Hi Fred,
Your take has a lot of merit. Mine doesn't make much sense (even to me!) if I don't factor in the pedagogical opportunity to understand serial processing better, and the chance to address a general need for more complex functionality than dedicated FPGA logical constructs normally provide (state machines and cascaded modules can only do so much before they too become unwieldy). But it's kind of betting the farm, and one could do as much or likely much more (reverb and other delay effects) with a Beaglebone black lashed to a some circuitry. A lot of it I suppose is the pent up frustration of working for others for so long, doing stuff I didn't care about that much, while my own ideas languished. Making up for lost time with a vengeance!
If very little of the FPGA is being used, it could easily give you a tuner, or do linearization, or handle less critical axes directly. That's what I was doing at first and it was working great before I got so seriously sidetracked.
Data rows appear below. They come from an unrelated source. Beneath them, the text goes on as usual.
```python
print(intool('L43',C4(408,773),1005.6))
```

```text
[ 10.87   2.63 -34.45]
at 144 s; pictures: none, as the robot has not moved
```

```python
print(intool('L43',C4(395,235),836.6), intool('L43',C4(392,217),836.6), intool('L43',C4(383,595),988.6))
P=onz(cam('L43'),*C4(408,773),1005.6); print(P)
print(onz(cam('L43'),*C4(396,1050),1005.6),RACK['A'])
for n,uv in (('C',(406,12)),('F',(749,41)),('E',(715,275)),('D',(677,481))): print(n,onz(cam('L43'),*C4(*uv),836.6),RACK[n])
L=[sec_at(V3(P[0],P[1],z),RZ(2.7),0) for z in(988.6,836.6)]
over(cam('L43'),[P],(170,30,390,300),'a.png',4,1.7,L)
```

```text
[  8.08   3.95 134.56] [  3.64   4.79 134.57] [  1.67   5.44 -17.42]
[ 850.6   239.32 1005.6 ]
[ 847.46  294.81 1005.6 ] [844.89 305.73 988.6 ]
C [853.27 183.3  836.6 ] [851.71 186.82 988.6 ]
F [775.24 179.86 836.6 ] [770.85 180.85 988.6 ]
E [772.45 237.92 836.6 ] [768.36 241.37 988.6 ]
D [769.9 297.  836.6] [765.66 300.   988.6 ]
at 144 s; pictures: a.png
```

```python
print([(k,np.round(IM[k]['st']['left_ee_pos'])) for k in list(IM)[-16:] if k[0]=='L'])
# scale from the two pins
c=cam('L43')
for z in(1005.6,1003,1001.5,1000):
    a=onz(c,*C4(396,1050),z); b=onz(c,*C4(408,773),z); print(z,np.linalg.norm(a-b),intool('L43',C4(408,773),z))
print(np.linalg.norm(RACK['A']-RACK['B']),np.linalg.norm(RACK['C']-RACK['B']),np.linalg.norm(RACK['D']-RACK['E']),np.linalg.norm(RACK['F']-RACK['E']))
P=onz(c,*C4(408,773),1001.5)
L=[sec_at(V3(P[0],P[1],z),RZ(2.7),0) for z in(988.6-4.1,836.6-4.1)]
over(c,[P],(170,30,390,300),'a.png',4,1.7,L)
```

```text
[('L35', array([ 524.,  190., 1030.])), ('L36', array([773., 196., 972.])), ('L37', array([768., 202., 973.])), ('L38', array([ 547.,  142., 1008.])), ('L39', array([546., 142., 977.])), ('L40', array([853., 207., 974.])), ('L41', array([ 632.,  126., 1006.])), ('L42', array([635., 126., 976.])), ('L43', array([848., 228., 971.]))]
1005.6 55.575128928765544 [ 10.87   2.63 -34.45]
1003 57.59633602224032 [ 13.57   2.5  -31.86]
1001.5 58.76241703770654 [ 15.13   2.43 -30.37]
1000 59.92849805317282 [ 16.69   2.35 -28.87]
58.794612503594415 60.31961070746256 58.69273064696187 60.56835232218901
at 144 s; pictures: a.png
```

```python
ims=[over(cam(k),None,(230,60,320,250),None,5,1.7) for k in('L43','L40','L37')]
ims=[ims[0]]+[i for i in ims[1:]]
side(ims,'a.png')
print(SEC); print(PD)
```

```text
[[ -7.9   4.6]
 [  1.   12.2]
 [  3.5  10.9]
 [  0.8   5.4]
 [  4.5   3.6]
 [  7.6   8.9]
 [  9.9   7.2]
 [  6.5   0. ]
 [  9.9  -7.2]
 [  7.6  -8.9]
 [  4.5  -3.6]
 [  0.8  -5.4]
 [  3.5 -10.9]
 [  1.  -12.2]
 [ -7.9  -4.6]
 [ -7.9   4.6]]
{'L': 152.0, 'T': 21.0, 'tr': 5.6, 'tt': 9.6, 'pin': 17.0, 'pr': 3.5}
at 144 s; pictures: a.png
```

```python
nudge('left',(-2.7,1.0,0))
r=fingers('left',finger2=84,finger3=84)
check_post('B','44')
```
I think a lot of what we may both be fighting is there is no clear programmable platform that will support 100% of the functions we need, but a few are tantalizingly close. If I had a Cyclone board with a 16 bit stereo DAC as standard equipment I'd likely have more to show-and-tell at this point (big talk!). Instead I'm off chasing wild geese. Another thing I know I'm up against is the entirely adequate products Moog made, and the huge difficulty of bringing anything at all to market in the first place.
But what's super great is, due to the very open collaboration here (and elsewhere on the web) I think we all have a much better sense of what makes a Theremin good, and we have various practical approaches we can put in place to achieve that goal.